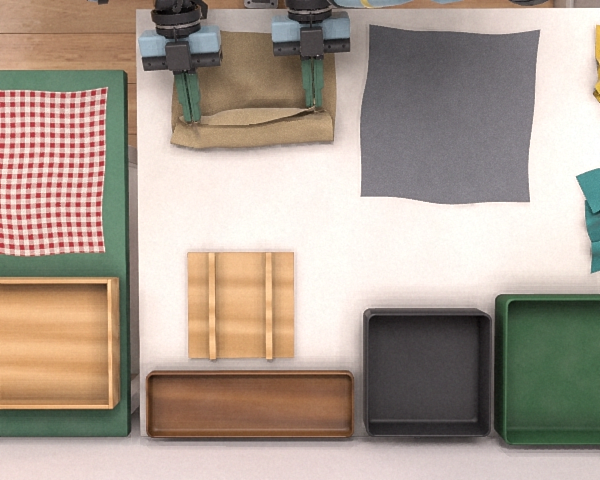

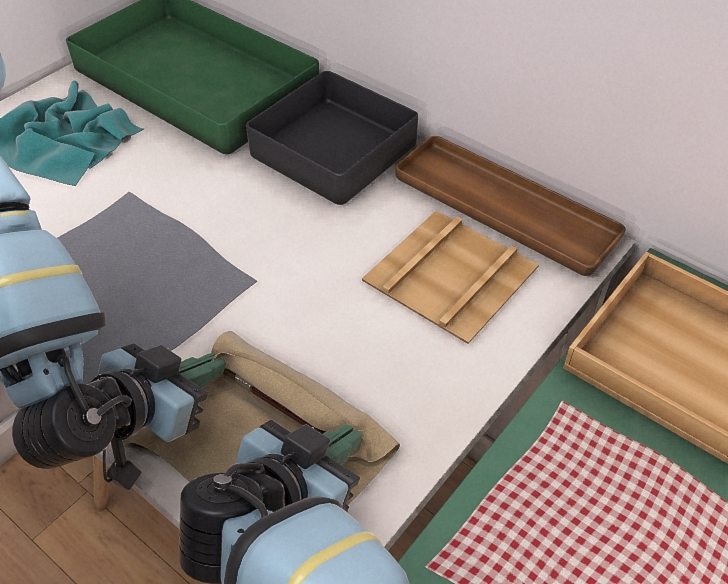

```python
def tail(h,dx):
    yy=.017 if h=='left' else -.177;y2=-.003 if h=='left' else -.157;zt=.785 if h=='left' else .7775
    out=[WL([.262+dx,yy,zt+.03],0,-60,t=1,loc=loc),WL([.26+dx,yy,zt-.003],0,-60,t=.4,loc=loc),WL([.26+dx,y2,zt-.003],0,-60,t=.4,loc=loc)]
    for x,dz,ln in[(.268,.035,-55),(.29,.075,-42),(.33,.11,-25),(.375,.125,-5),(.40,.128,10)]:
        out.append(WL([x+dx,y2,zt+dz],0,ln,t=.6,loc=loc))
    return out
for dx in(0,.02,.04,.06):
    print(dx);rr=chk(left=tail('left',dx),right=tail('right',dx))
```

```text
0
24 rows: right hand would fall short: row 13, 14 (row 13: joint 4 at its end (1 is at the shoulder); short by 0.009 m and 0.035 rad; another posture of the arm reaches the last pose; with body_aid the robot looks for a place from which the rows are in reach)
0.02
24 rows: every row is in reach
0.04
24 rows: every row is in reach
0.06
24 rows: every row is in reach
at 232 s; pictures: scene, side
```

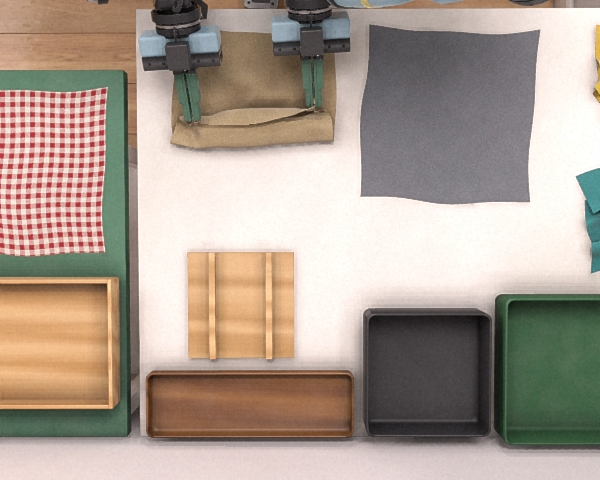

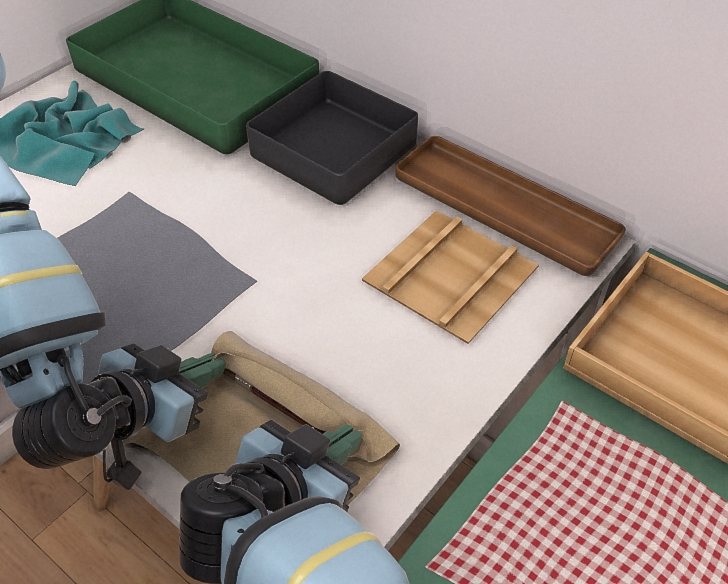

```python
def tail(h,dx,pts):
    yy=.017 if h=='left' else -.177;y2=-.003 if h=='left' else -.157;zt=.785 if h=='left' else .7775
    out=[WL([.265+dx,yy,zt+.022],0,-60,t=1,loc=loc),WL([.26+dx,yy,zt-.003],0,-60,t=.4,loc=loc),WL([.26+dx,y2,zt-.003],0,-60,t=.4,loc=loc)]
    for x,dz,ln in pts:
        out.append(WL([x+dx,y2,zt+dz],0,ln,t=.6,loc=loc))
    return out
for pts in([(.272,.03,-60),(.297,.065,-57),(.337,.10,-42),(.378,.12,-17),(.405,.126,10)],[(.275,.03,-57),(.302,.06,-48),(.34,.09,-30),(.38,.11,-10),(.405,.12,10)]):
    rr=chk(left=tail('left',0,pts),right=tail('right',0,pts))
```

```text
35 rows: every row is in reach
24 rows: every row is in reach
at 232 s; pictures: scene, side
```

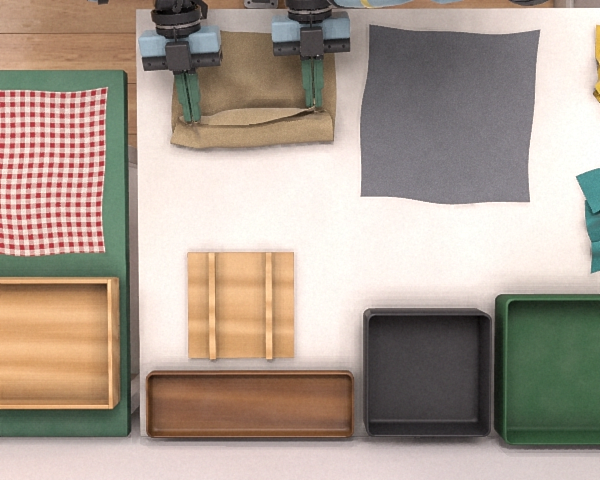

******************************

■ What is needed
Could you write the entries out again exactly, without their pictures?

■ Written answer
```python
def tail(h,dx):
    yy=.017 if h=='left' else -.177;y2=-.003 if h=='left' else -.157;zt=.785 if h=='left' else .7775
    out=[WL([.262+dx,yy,zt+.03],0,-60,t=1,loc=loc),WL([.26+dx,yy,zt-.003],0,-60,t=.4,loc=loc),WL([.26+dx,y2,zt-.003],0,-60,t=.4,loc=loc)]
    for x,dz,ln in[(.268,.035,-55),(.29,.075,-42),(.33,.11,-25),(.375,.125,-5),(.40,.128,10)]:
        out.append(WL([x+dx,y2,zt+dz],0,ln,t=.6,loc=loc))
    return out
for dx in(0,.02,.04,.06):
    print(dx);rr=chk(left=tail('left',dx),right=tail('right',dx))
```

```text
0
24 rows: right hand would fall short: row 13, 14 (row 13: joint 4 at its end (1 is at the shoulder); short by 0.009 m and 0.035 rad; another posture of the arm reaches the last pose; with body_aid the robot looks for a place from which the rows are in reach)
0.02
24 rows: every row is in reach
0.04
24 rows: every row is in reach
0.06
24 rows: every row is in reach
at 232 s; pictures: scene, side
```



```python
def tail(h,dx,pts):
    yy=.017 if h=='left' else -.177;y2=-.003 if h=='left' else -.157;zt=.785 if h=='left' else .7775
    out=[WL([.265+dx,yy,zt+.022],0,-60,t=1,loc=loc),WL([.26+dx,yy,zt-.003],0,-60,t=.4,loc=loc),WL([.26+dx,y2,zt-.003],0,-60,t=.4,loc=loc)]
    for x,dz,ln in pts:
        out.append(WL([x+dx,y2,zt+dz],0,ln,t=.6,loc=loc))
    return out
for pts in([(.272,.03,-60),(.297,.065,-57),(.337,.10,-42),(.378,.12,-17),(.405,.126,10)],[(.275,.03,-57),(.302,.06,-48),(.34,.09,-30),(.38,.11,-10),(.405,.12,10)]):
    rr=chk(left=tail('left',0,pts),right=tail('right',0,pts))
```

```text
35 rows: every row is in reach
24 rows: every row is in reach
at 232 s; pictures: scene, side
```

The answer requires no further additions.